Saturday, May 7, 2011

Not for the faint of heart

Next Tuesday we have our first visit with the neurology radiologist about the overall brain radiation plan. We know two things at this point - that she has remnants of the removed tumor which need to be addressed, plus another tumor in a different location. The technologies to address brain tumors have evolved remarkably over the last decade and using a technique of focused beam radiation, the neurology team (radiologist, physicist, neurosurgeon) uses a plan based on tumor(s) location which is able to radiate (and hopefully eliminate) identified tumors. There is usually an initial visit to discuss the scenario and plan and what is achievable (that is our Tuesday visit) followed by additional brain scans to get the latest tumor information, followed by the actual treatment (which involves realtime CT scans and MRIs and a sophisticated computer driven robotic arm delivering precise amounts of radiation in a broad field pattern to identified points using a pattern which causes very little impact to healthy brain matter but ends up concentrating on the identified area). Because this technique does impact the tumors and brain margin around them, there is swelling (this is bad), which they control through steroids. If you are on steroids though, you cannot proceed to a systemic treatment like Interleukin-2, because the steroids counteract the Interleukin-2. So you have to address the brain first, then once it is under control, move on to the systemic treatment.

Only read on if you want to read about outcomes, probabilities, and prognoses. Seriously. Now is the time to "close tab".

Meagan has made it explicitly clear that she does not want to discuss prognosis, but wants to live in the now and enjoy each and every day. Her brain "insult" from the stroke has left her in a great state of mind (likely caused by some damage to that part of her brain controlling emotion and left brain thinking - not uncommon in stroke victims). I on the other hand, had to do some research, because I know we are going to be presented by the radiologist with treatment scenarios and outcomes, including  side effects. Besides the focused radiation, there is also the possibility of whole brain radiation. So I need to be able to help Meagan understand and make treatment choices, which we will discuss with Dr. Kaplan, as our trusted oncologist and ally on the 24th.

The problem with melanoma (even over any other malignant cancer) is that once it reaches the brain it is very difficult to control.
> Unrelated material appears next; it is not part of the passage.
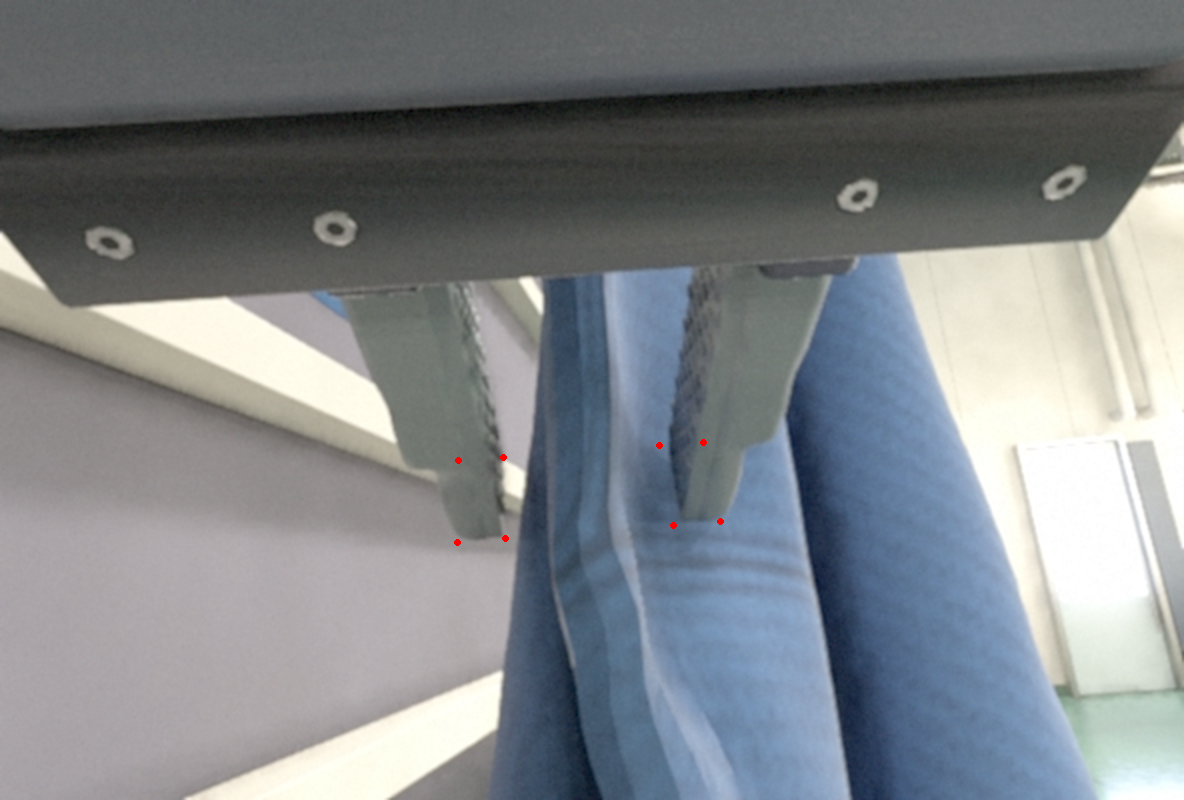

And while you are trying to control it at the brain, it continues to attack and grow in other body organs. Melanoma tends to be radiation resistant, so brain tumor recurrence is common even at the site treated. Moreover, if you have, say, two obvious identified tumors such as Meagan has (one of which was removed as much as the surgeon was able, although microscopic bits remained which can regrow) which at the time of her brain MRI a month ago were about the size of a pencil eraser, that does not mean those are the only sites of malignant brain tumors. There usually are more, they are just smaller and at an earlier stage and not detectable yet. But they will grow, and impact the area of the brain they are growing in. So sometimes whole brain radiation is recommended. It's use has declined because of side effects, but it is still used. The harsh reality is that when malignant cancer reaches the brain, it's usually about control, not cure. The technical term is palliative treatment - doing as much as you can for as long as you can while maintaining quality of life. So it becomes a bit like that game "wack a mole". So you might end up doing multiple rounds of focused beam radiation treatments as brain tumors emerge or recur. But every time you zap a spot with radiation, because they are trying to get as much of the tumor as possible they usually try to get a bit of a margin. A bit of a margin in the brain can mean loss of function. And in the meantime melanoma is going about its business elsewhere.
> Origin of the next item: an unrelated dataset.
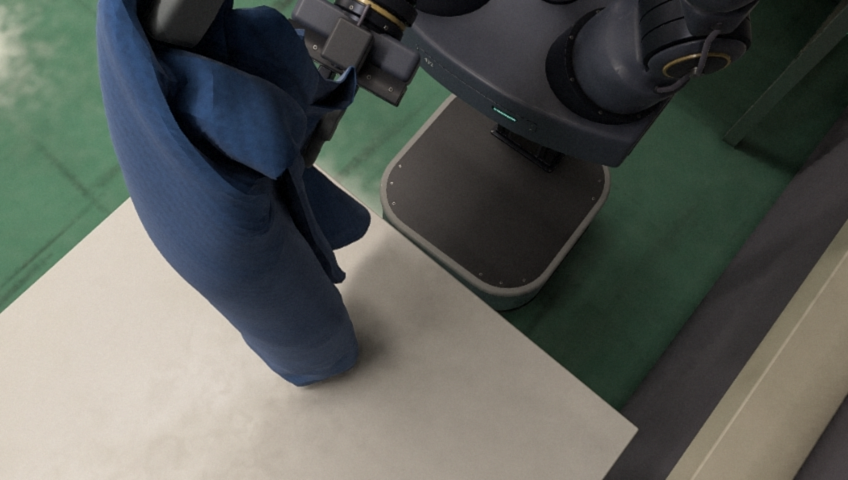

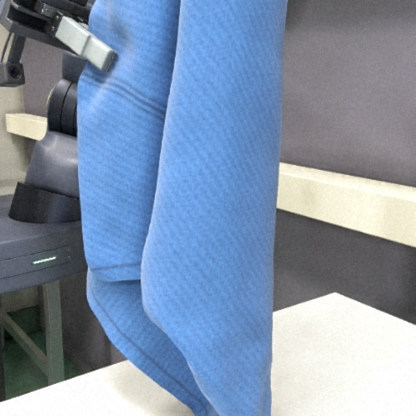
If you are really super lucky, you might get all the identifiable brain tumors, and after the brain swelling has gone down, and you are off the steroids, and a rescan shows no identifiable brain tumors, you can have a shot at the systemic treatment (the only one of which left for her is Interleukin-2) to try to arrest the disease in the rest of the body and what you can't see yet in the brain. That has a 5% success rate, and about a 9% chance of some tumor reduction. If it doesn't work, and you can stay clear of brain tumors for another three months - then you have a chance to go to the National Cancer Institute and try to get on a clinical trial for another try. Long odds.

So the ultimate question for brain tumors is about balancing treatment (which typically is about control, not cure) with quality of life. And how long you can prolong that life.

This is just a really horrible place to be. I am not at all looking forward to the Tuesday neurology/radiologist visit. Because Meagan will be given this information. So it will be a high emotion day. And likely build for her an understanding of how the disease could progress and what that means.  I just hope the radiologist/neurology doctor is empathetic and kind.

The boys know about all this. Our goal is to support Meagan in whatever choices she makes and to keep her in as positive a frame of mind as she wants, and help her keep her focus where she wants it to be.

This is such an awful disease and it's tragic beyond words that there are no effective treatment options like there are for other cancers.